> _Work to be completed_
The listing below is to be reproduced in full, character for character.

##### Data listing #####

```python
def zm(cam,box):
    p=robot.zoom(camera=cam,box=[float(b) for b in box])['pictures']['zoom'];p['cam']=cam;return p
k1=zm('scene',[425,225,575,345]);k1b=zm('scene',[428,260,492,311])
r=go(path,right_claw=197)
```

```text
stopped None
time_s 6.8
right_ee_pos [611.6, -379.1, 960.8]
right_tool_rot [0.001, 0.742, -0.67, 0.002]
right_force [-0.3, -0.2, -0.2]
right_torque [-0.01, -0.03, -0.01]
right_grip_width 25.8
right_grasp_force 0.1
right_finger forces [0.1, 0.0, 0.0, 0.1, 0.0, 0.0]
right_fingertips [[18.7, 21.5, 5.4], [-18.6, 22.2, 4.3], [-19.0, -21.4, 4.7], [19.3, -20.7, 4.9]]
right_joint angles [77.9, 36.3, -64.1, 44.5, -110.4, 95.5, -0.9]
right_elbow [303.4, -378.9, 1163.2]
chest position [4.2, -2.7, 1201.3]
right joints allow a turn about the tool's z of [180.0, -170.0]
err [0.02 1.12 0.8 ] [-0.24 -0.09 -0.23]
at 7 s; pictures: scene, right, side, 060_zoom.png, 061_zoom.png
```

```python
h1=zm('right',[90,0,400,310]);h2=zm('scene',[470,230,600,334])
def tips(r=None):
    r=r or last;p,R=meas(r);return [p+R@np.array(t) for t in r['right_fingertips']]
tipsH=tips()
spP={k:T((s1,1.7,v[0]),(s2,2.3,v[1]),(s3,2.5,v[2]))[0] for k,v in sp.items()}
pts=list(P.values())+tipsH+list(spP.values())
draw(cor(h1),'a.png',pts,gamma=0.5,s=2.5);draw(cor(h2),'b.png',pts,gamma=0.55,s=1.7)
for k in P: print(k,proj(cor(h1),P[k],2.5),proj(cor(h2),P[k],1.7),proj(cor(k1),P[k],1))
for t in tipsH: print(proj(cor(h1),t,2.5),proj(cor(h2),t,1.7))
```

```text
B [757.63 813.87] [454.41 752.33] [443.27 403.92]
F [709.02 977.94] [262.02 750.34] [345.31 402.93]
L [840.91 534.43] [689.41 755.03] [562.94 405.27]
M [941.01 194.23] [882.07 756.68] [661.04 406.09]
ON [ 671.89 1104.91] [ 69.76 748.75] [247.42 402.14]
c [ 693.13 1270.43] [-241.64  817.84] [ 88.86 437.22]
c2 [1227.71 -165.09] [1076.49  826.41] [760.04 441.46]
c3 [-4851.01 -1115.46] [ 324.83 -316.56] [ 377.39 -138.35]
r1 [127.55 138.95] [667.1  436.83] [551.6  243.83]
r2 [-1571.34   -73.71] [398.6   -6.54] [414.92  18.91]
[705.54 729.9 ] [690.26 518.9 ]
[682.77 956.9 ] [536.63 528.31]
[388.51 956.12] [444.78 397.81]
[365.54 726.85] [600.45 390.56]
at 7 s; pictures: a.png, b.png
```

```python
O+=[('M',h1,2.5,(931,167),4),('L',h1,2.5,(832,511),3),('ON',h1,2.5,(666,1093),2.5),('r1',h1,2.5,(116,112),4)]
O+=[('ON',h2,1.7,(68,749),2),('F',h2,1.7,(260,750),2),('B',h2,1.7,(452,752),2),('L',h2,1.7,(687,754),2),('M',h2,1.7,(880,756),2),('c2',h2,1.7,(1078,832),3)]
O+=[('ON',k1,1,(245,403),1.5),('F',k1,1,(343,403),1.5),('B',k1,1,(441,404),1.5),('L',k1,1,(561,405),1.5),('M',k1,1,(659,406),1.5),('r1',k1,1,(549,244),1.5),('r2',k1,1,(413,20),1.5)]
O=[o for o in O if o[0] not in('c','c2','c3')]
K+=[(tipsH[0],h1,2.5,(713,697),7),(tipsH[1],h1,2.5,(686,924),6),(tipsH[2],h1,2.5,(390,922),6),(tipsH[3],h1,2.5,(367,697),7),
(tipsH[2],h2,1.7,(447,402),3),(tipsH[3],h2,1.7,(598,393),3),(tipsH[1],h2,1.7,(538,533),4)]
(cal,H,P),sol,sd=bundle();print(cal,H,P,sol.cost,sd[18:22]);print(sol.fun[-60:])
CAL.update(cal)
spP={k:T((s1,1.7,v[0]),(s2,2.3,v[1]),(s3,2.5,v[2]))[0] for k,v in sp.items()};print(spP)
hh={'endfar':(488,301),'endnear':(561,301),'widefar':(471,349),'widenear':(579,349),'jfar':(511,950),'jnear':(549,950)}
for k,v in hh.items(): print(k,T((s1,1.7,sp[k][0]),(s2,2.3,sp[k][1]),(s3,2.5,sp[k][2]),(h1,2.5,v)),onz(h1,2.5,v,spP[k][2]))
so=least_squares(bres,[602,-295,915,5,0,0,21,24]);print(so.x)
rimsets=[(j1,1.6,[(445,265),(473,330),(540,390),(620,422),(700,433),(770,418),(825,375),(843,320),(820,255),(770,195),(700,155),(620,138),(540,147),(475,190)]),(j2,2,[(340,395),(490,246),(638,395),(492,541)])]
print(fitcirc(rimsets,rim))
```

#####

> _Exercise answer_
```python
def zm(cam,box):
    p=robot.zoom(camera=cam,box=[float(b) for b in box])['pictures']['zoom'];p['cam']=cam;return p
k1=zm('scene',[425,225,575,345]);k1b=zm('scene',[428,260,492,311])
r=go(path,right_claw=197)
```

```text
stopped None
time_s 6.8
right_ee_pos [611.6, -379.1, 960.8]
right_tool_rot [0.001, 0.742, -0.67, 0.002]
right_force [-0.3, -0.2, -0.2]
right_torque [-0.01, -0.03, -0.01]
right_grip_width 25.8
right_grasp_force 0.1
right_finger forces [0.1, 0.0, 0.0, 0.1, 0.0, 0.0]
right_fingertips [[18.7, 21.5, 5.4], [-18.6, 22.2, 4.3], [-19.0, -21.4, 4.7], [19.3, -20.7, 4.9]]
right_joint angles [77.9, 36.3, -64.1, 44.5, -110.4, 95.5, -0.9]
right_elbow [303.4, -378.9, 1163.2]
chest position [4.2, -2.7, 1201.3]
right joints allow a turn about the tool's z of [180.0, -170.0]
err [0.02 1.12 0.8 ] [-0.24 -0.09 -0.23]
at 7 s; pictures: scene, right, side, 060_zoom.png, 061_zoom.png
```

```python
h1=zm('right',[90,0,400,310]);h2=zm('scene',[470,230,600,334])
def tips(r=None):
    r=r or last;p,R=meas(r);return [p+R@np.array(t) for t in r['right_fingertips']]
tipsH=tips()
spP={k:T((s1,1.7,v[0]),(s2,2.3,v[1]),(s3,2.5,v[2]))[0] for k,v in sp.items()}
pts=list(P.values())+tipsH+list(spP.values())
draw(cor(h1),'a.png',pts,gamma=0.5,s=2.5);draw(cor(h2),'b.png',pts,gamma=0.55,s=1.7)
for k in P: print(k,proj(cor(h1),P[k],2.5),proj(cor(h2),P[k],1.7),proj(cor(k1),P[k],1))
for t in tipsH: print(proj(cor(h1),t,2.5),proj(cor(h2),t,1.7))
```

```text
B [757.63 813.87] [454.41 752.33] [443.27 403.92]
F [709.02 977.94] [262.02 750.34] [345.31 402.93]
L [840.91 534.43] [689.41 755.03] [562.94 405.27]
M [941.01 194.23] [882.07 756.68] [661.04 406.09]
ON [ 671.89 1104.91] [ 69.76 748.75] [247.42 402.14]
c [ 693.13 1270.43] [-241.64  817.84] [ 88.86 437.22]
c2 [1227.71 -165.09] [1076.49  826.41] [760.04 441.46]
c3 [-4851.01 -1115.46] [ 324.83 -316.56] [ 377.39 -138.35]
r1 [127.55 138.95] [667.1  436.83] [551.6  243.83]
r2 [-1571.34   -73.71] [398.6   -6.54] [414.92  18.91]
[705.54 729.9 ] [690.26 518.9 ]
[682.77 956.9 ] [536.63 528.31]
[388.51 956.12] [444.78 397.81]
[365.54 726.85] [600.45 390.56]
at 7 s; pictures: a.png, b.png
```

```python
O+=[('M',h1,2.5,(931,167),4),('L',h1,2.5,(832,511),3),('ON',h1,2.5,(666,1093),2.5),('r1',h1,2.5,(116,112),4)]
O+=[('ON',h2,1.7,(68,749),2),('F',h2,1.7,(260,750),2),('B',h2,1.7,(452,752),2),('L',h2,1.7,(687,754),2),('M',h2,1.7,(880,756),2),('c2',h2,1.7,(1078,832),3)]
O+=[('ON',k1,1,(245,403),1.5),('F',k1,1,(343,403),1.5),('B',k1,1,(441,404),1.5),('L',k1,1,(561,405),1.5),('M',k1,1,(659,406),1.5),('r1',k1,1,(549,244),1.5),('r2',k1,1,(413,20),1.5)]
O=[o for o in O if o[0] not in('c','c2','c3')]
K+=[(tipsH[0],h1,2.5,(713,697),7),(tipsH[1],h1,2.5,(686,924),6),(tipsH[2],h1,2.5,(390,922),6),(tipsH[3],h1,2.5,(367,697),7),
(tipsH[2],h2,1.7,(447,402),3),(tipsH[3],h2,1.7,(598,393),3),(tipsH[1],h2,1.7,(538,533),4)]
(cal,H,P),sol,sd=bundle();print(cal,H,P,sol.cost,sd[18:22]);print(sol.fun[-60:])
CAL.update(cal)
spP={k:T((s1,1.7,v[0]),(s2,2.3,v[1]),(s3,2.5,v[2]))[0] for k,v in sp.items()};print(spP)
hh={'endfar':(488,301),'endnear':(561,301),'widefar':(471,349),'widenear':(579,349),'jfar':(511,950),'jnear':(549,950)}
for k,v in hh.items(): print(k,T((s1,1.7,sp[k][0]),(s2,2.3,sp[k][1]),(s3,2.5,sp[k][2]),(h1,2.5,v)),onz(h1,2.5,v,spP[k][2]))
so=least_squares(bres,[602,-295,915,5,0,0,21,24]);print(so.x)
rimsets=[(j1,1.6,[(445,265),(473,330),(540,390),(620,422),(700,433),(770,418),(825,375),(843,320),(820,255),(770,195),(700,155),(620,138),(540,147),(475,190)]),(j2,2,[(340,395),(490,246),(638,395),(492,541)])]
print(fitcirc(rimsets,rim))
```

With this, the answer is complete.